Review of Thank Your Lucky Stars Album by Beach House

Alex Scally and Victoria Legrand  have returned much faster than anticipated with their sixth album 'Thank Your Lucky Stars'; an album no one expected considering the steady output Beach House have had over their career. 'Depression Cherry', their fifth album, arrived at the end of August 2015, and now another has already appeared out from the woodwork to everyone's surprise and excitement. 'Depression Cherry' remains the best Beach House album to date; it follows the gradual progression Beach House have managed to achieve in the refinement of their sound, reaching grand theatrical heights through their typically melancholic sentiments concerning the sadness of pleasure and the pleasure of sadness. In bold contrast, 'Thank Your Lucky Stars', recorded around the same time, is a slightly more stripped back and dare one say more sombre album. It's also absolutely fantastic, but as much as it hurts to say it, sometimes too much of a good thing can be its own undoing.
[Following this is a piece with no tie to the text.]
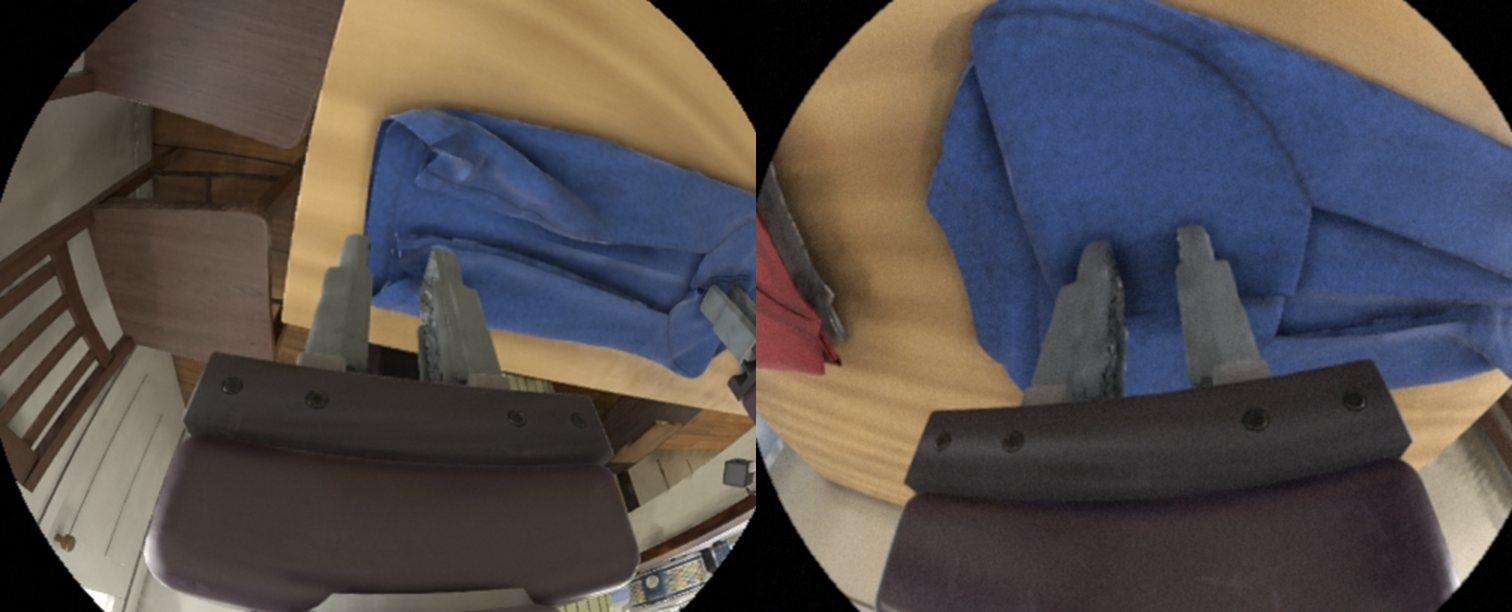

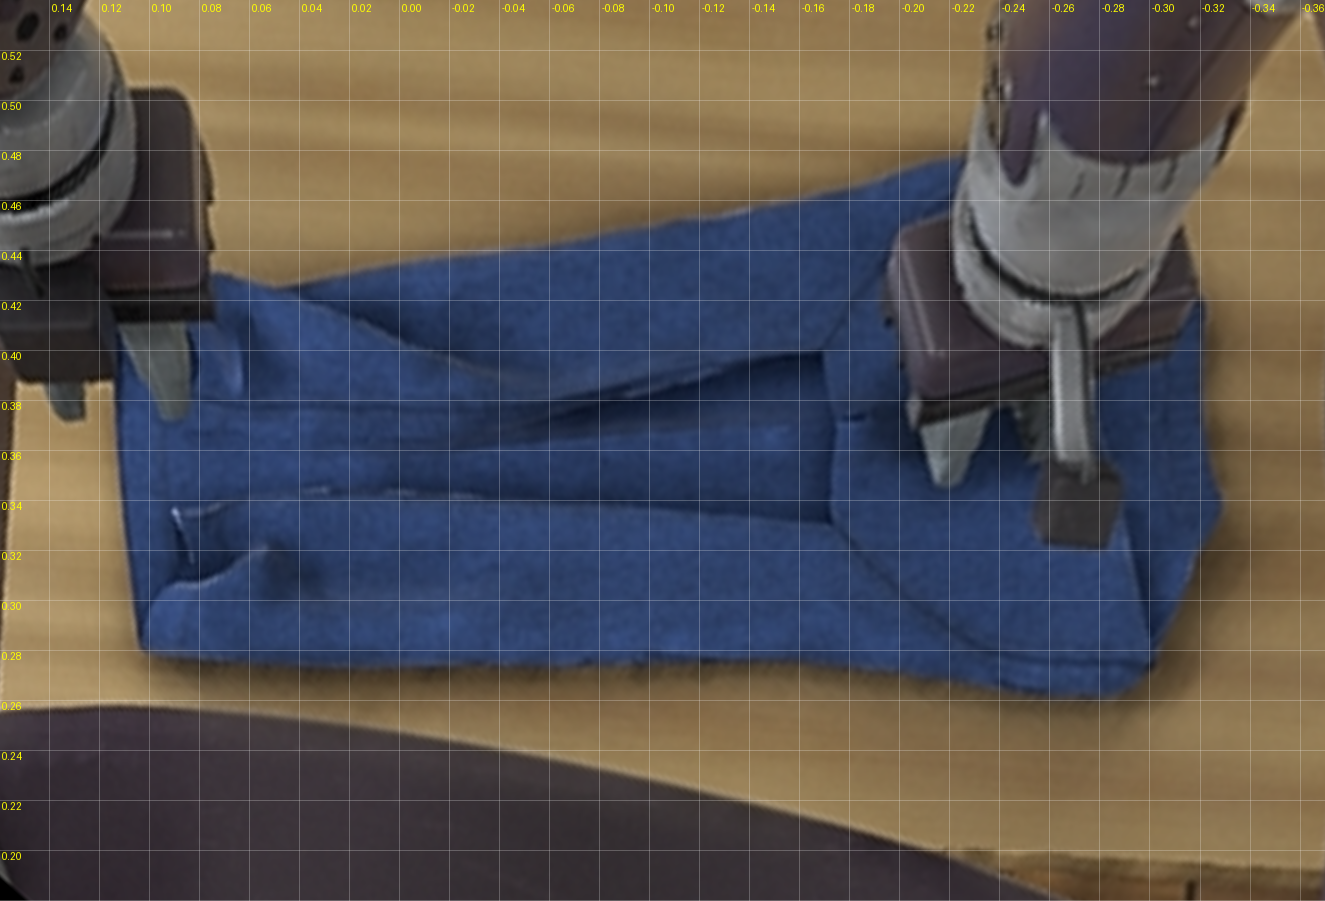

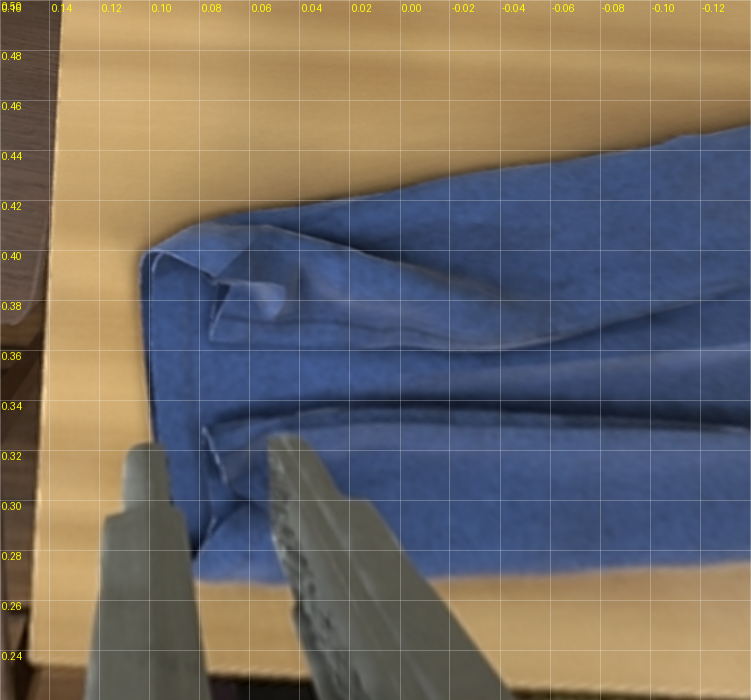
Beach House Thank Your Lucky Stars Album

Although the band have asserted their view that these albums are their own entities entirely, it is near impossible not to make comparisons. So here goes. 'Depression Cherry' is a demonstration of their technical prowess. With it's emotional, moody atmosphere it almost ingratiates itself as a landmark in your life, wielding fleeting intangibility through its shoegaze walls of bliss drenched noise.

'Thank Your Lucky Stars', on the other hand, is their most personal album to date. The most notable difference with it is the lack of cathedral-like reverb swallowing the record like many of their prior releases. The lyrics are more direct than they've ever been, playing as a focal point throughout the album instead of being a complementary asset to their swirling sounds. It also harbours their most conventionally structured songs since their debut album. 'Thank Your Lucky Stars' finds Beach House in slightly darker territory, it is an intimate listen, and totally stripped back. 'One Thing' finds them experimenting with an almost Velvet Underground influence, and  'Common Girl' could easily be placed as one of the highlights on their self-titled debut. However, the album's stand-out track is 'Elegy to the Void', which is possibly one of the best songs the band has ever released. We find Beach House at their most death-obsessed with beautiful imagery wrapped within a beautifully building sonic journey while Legrand coos, "To your sons and daughters/ Bending at the altar/ Disappearing in the mirror" within its chorus.

This is still a Beach House album at its core, the familiarity of its sentimental lyrics bathed in gorgeous reverb is still definitive of their sound. The timing of these releases being so close to one another may throw most fans, simply because they are used to the album cycle mirroring their personal situations in life, and thus the releases become definitive records for that. Maybe in a few months time, once both 'Depression Cherry' and 'Thank Your Lucky Stars' have been able to breathe, it'll be easier to reflect upon them individually. Yes, too much of a good thing can fall flat, but to challenge even that notion, too much of a good thing in Beach House's case is just a little bit overwhelming.